Menghadapi berbagai permasalahan kependudukan dan kesehatan reproduksi dewasa ini, PKBI menyatakan bahwa pengembangan berbagai programnya didasarkan pada pendekatan yang berbasis hak sensitif gender dan peningkatan kualitas pelayanan serta keberpihakan kepada masyarakat miskin dan marjinal melalui semboyan “berjuang untuk pemenuhan hak-hak kesehatan seksual dan reproduksi”.
Kepekaan dan kepedulian PKBI terhadap masalah kesehatan perempuan pada gilirannya menyadarkan masyarakat untuk menempatkan KB dalam perspektif yang lebih luas, yaitu kesehatan reproduksi. Kerja keras yang terus menerus membuahkan pengakuan dunia terhadap eksistensi PKBI. Pada tahun 1969 PKBI mencatat sejarah baru sebagai anggota penuh IPPF, sebuah lembaga federasi internasional beranggotakan 184 negara yang memperjuangkan pemenuhan hak dan kesehatan seksual dan reproduksi bagi masyarakat di seluruh dunia.

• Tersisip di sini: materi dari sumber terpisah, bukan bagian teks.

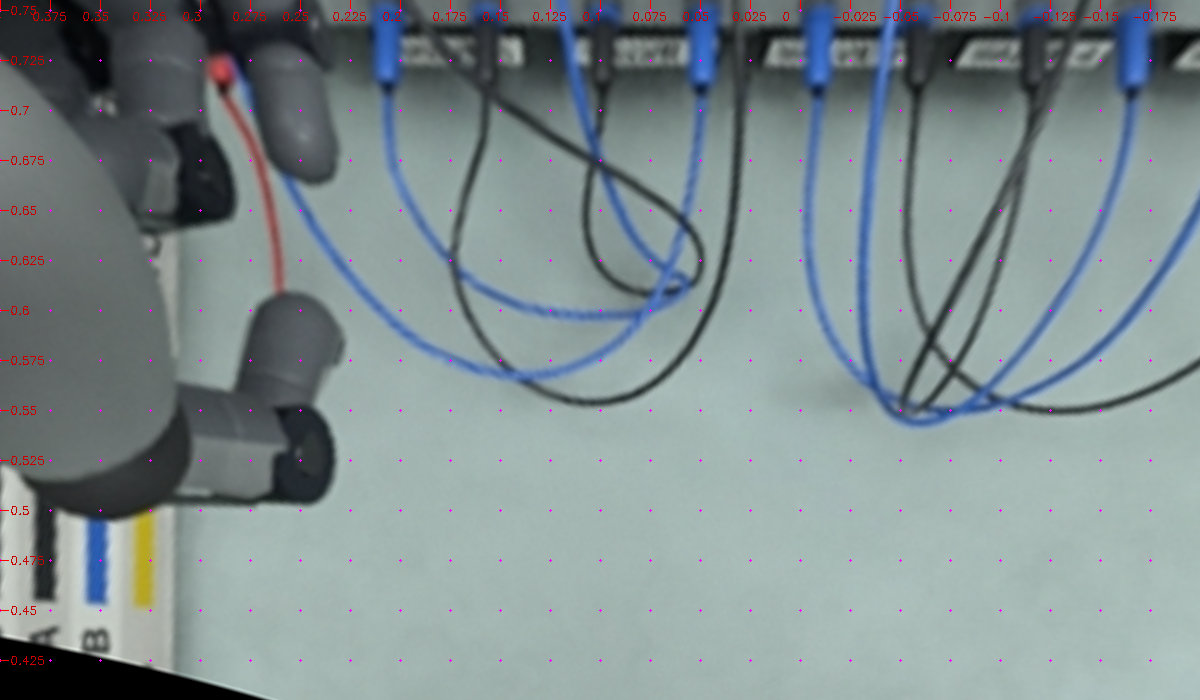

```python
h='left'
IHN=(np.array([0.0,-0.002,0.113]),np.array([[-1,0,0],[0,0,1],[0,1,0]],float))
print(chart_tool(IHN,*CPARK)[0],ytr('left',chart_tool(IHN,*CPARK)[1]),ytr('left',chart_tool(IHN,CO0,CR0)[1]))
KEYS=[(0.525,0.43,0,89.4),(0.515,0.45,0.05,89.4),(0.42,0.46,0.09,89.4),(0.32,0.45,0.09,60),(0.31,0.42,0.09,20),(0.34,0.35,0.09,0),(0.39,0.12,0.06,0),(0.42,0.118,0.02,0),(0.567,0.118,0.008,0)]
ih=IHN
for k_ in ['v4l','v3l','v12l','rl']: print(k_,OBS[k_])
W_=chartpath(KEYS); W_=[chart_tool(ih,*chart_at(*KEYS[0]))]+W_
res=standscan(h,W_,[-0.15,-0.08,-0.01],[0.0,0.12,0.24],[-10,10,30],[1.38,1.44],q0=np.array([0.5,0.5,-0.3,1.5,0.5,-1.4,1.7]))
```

Perjuangan PKBI dalam mewujudkan keluarga sejahtera melalui program KB mulai direspon oleh Pemerintah. Pada bulan Oktober 1969, Pemerintah Indonesia mendirikan Lembaga Keluarga Berencana Nasional (LKBN). Awal berdirinya, LKBN diberi tugas memberi pelayanan KB di Jawa dan Bali. PKBI tetap menjalankan peran utamanya yaitu menyelenggarakan pelatihan, riset, sosialisasi dan pelayanan KB di beberapa wilayah lainnya. Pada tahun 1970, Pemerintah merubah LKBN menjadi BKKBN (Badan Koordinasi Keluarga Berencana Nasional), sekarang Badan Kependudukan dan Keluarga Berencana Nasional. Sejak masa itu, KB dipandang sebagai bagian integral dari pembangunan Indonesia.
Setelah melalui lima dasawarsa, PKBI kini berada di 26 Provinsi mencakup 249 Kabupaten/Kota di Indonesia. Tantangan PKBI saat ini adalah terus konsisten dan berinovasi dalam memperjuangkan hak-hak kesehatan seksual dan reproduksi untuk seluruh masyarakat khususnya untuk kelompok yang terpinggirkan.